Up the dial a few spots, at least here in New York, NBC Nightly News anchor Lester Holt, sporting a stylish plaid jacket in Iowa, said “It’s all about turnout and ground game,” referencing the “wild sprint to a dramatic finish” in Iowa.
Over on ABC, World News anchor David Muir too was set up in Iowa, showing video of Trump channeling Twisted Sister. “I want to win Iowa and send the message, we’re not gonna take it anymore,” said Trump.
World News featured five correspondents on the screen, assigned to Trump, Ted Cruz, Marco Rubio, Bernie Sanders and Hillary Clinton.
One, Tom Llamas, got face time with Sarah Palin, who said she usually thinks polls are for “strippers and cross-country-skiers,” but this time, it’s different.
Yes, the circus has begun.
Fox, meanwhile, had TMZ in the 6:30 slot, but Fox News was of course going strong, with Bret Baier in Des Moines for the 6-7 p.m. hour, to be joined by Megyn Kelly at 8.
CBS Evening News had Bob Schieffer in New York, and even got some screen time for Dem longshot Martin O’Malley, looking casual in blue jeans, insisting he was still in the race. Correspondent Cordes got an interview with Sanders.
ABC correspondent Cecilia Vega reported from a building where the Sanders and Clinton camps were separated by a short hallway; a handwritten sign outside the Sanders door said, “Welcome to the Revolution.”
At 6:37, ABC reported that Clinton held a slim lead in the Democrat side.
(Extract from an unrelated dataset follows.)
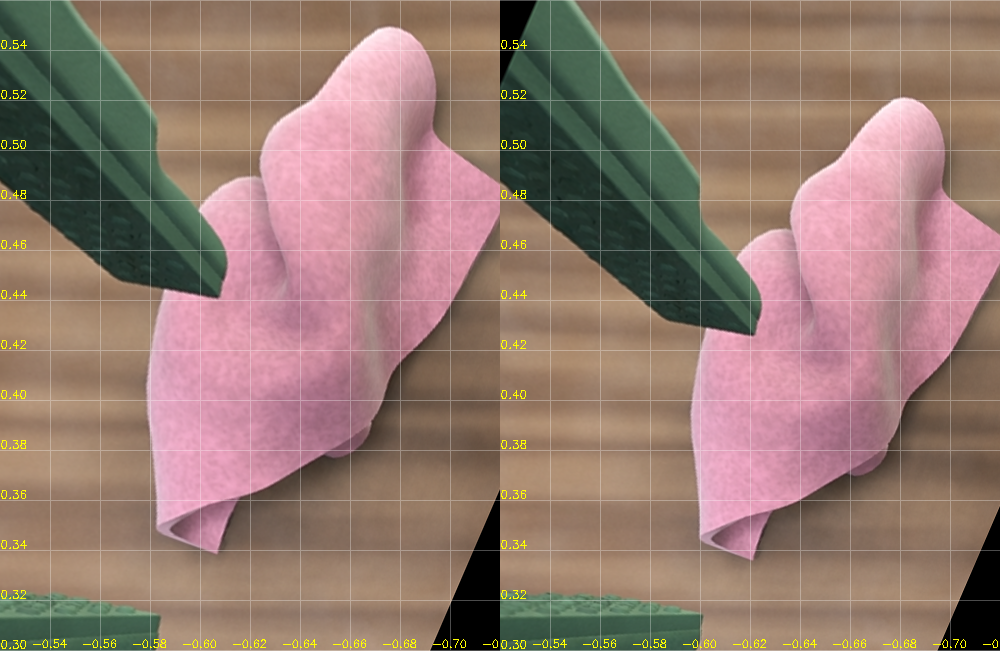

Back on NBC, it was a clip of Sanders singing “This Land Is Your Land” onstage, with political correspondent Kasie Hunt in Des Moines. The political specialists, Chuck Todd and Andrea Mitchell, came on at 6:39, Mitchell recalling Clinton’s brutal loss in Iowa eight years ago, losing to not just then-Sen. Obama, but John Edwards too.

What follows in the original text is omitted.